Lorsque la promesse de vente est soumise à la condition suspensive d’obtention d’un prêt dont les caractéristiques ont été mentionnées à cet acte, il appartient aux acquéreurs de démontrer que leur demande de prêt correspondait à ces caractéristiques.
En l’espèce, ni la demande de prêt ni la lettre de refus ne mentionnent les caractéristiques du prêt, à savoir le montant de la somme empruntée, le taux d’intérêt et la durée du prêt. De plus, l’étude du prêt n’a pu être réalisée du fait de l’acquéreur qui n’a pas fourni les renseignements réclamés.
Dès lors, la condition suspensive a été réalisée et les dispositions de la promesse de vente doivent s’appliquer.
Le contexte de l’affaire était le suivant :
31 octobre 2005, MM. Philippe X et Yan Y ont signé avec la SCI SAINTE COLOMBE, par l’intermédiaire du Cabinet Immobilier LA FORÊT, un compromis de vente d’un château sis à SAINTE COLOMBE SUR GAND pour le prix de 380.000 EUR outre 24.000 EUR de frais d’acte avec condition suspensive d’obtention d’un prêt bancaire d’un montant global de 404.000 EUR remboursable en 15 ans maximum au taux de 4 % par an soit une charge mensuelle de 2.988 EUR.
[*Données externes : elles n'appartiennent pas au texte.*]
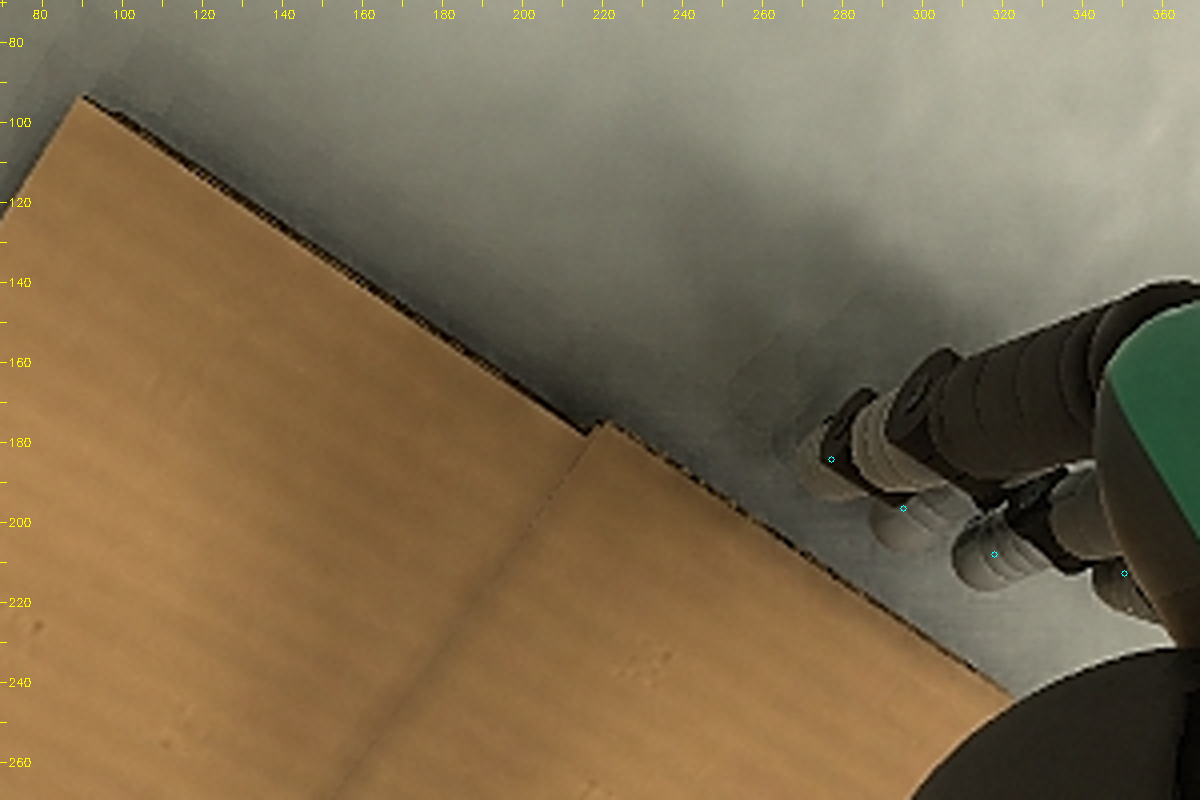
La signature de l’acte authentique devait intervenir au plus tard le 1er juin 2006 et il était prévu qu’en cas de refus de régularisation de la vente la partie qui n’est pas en défaut recevrait à titre d’indemnisation forfaitaire de son préjudice la somme de 38.000 EUR et la commission due à l’agence de 20.000 EUR soit un total de 58.000 EUR.
Les acquéreurs n’ayant pu obtenir leur prêt n’ont pas réitéré la vente et par acte d’huissier en date des 9 et 15 janvier 2007, la SCI SAINTE COLOMBE les a assignés devant le Tribunal de Grande Instance de ROANNE afin qu’ils soient condamnés à lui payer les sommes prévues au compromis. La Cour d’appel a statué dans le sens indiqué plus haut mais a réduit le montant de la clause pénale à 38.000 EUR, la venderesse ne prouvant pas le paiement de la commission de l’agence.